Après un titre obtenu de la plus belle des manières l'an dernier, la célébration de l'un des plus grands exploits du championnat cette année tombait à point nommé. Et comme l'a rappelé Vadim Vasilyev, vice-président directeur général du club lors de son discours, Jean Petit, "l'un des meilleurs milieux de terrain de l'histoire de l'AS Monaco, a encore été parfait dans l'organisation du jeu pour cette soirée." Si tous n'ont pu honorer la journée de leur présence, ils sont 12 à être venus, ainsi que le président de l'époque, Jean-Louis Campora. Autour de Jean Petit, on retrouvait ainsi Rolland Courbis, Delio Onnis, Raoul Noguès, Roger Ricort, Jean-Luc Ettori, Michel Rouquette, Jean-Pierre Chaussin, Alfred Vitalis, Jean-Claude Fagès, Serge Perruchini et Thierry Guidimard. 

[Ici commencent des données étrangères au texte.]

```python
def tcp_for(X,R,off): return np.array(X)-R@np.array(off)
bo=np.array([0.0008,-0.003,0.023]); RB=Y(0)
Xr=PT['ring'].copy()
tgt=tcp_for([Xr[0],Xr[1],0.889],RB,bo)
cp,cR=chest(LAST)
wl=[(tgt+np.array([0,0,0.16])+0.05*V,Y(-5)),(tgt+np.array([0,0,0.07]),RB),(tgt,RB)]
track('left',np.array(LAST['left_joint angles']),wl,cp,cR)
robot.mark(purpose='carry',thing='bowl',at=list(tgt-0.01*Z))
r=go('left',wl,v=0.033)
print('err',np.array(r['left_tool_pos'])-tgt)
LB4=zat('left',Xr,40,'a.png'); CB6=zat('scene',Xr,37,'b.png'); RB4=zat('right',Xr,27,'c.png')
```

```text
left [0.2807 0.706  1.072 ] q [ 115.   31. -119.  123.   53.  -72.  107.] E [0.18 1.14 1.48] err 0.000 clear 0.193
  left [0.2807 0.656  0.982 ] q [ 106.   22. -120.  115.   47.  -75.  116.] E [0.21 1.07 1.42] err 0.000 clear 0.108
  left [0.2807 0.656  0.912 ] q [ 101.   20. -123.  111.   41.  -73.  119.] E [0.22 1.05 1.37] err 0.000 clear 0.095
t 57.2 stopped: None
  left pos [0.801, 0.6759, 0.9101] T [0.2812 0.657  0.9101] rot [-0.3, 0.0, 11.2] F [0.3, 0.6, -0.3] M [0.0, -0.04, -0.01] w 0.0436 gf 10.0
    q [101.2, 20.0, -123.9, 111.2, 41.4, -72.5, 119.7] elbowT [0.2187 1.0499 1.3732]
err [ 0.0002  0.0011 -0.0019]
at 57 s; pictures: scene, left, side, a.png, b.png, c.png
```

Mais plus qu'une équipe, c'est une bande de copains qui s'est réunie le temps d'une journée, après des années passées sans se voir pour plusieurs d'entre eux. "On s'est tous retrouvés ce matin, ça a été un grand moment d'émotion", glissait d'ailleurs Jean-Luc Ettori avant d'entrer dans le salon Honneur à quelques minutes du coup d'envoi du match. "On a été reçu au Palais, où on a déjeuné avec le Prince Albert II et on a fait les vieux (rires). On s'est raconté des souvenirs et on s'aperçoit que plus le temps passe, plus on prend de l'âge, plus on a été bon à l'époque." De son côté, Delio Onnis, qui n'a jamais réellement quitté le Rocher, s'est montré ému devant cette journée passée avec ses vieux copains. 

"J'ai plein de souvenirs, mais ce que je me rappelle surtout, c'est qu'on était une vraie bande d'amis. A l'époque, je venais à l'entraînement en vélo moteur et on se retrouvait une heure avant à La Turbie pour boire le café dans un petit bar où on avait nos habitudes. Ça me fait énormément plaisir de revoir tout le monde aujourd'hui et c'est quelque chose que je vais garder dans mon cœur". Reçus dans le salon Honneur du Louis-II avant le début d'AS Monaco-Amiens, ils ont pu continuer d'évoquer leurs souvenirs au gré des photos d'époques installées aux murs tout en échangeant avec d'autres gloires plus récentes du club, à l'image de la discussion entre Onnis et Giuly. Une soirée qui s'est finie à la terrasse d'un hôtel voisin autour d'un dernier verre, en comité restreint. Entre copains. De quoi terminer l'histoire comme elle a commencé.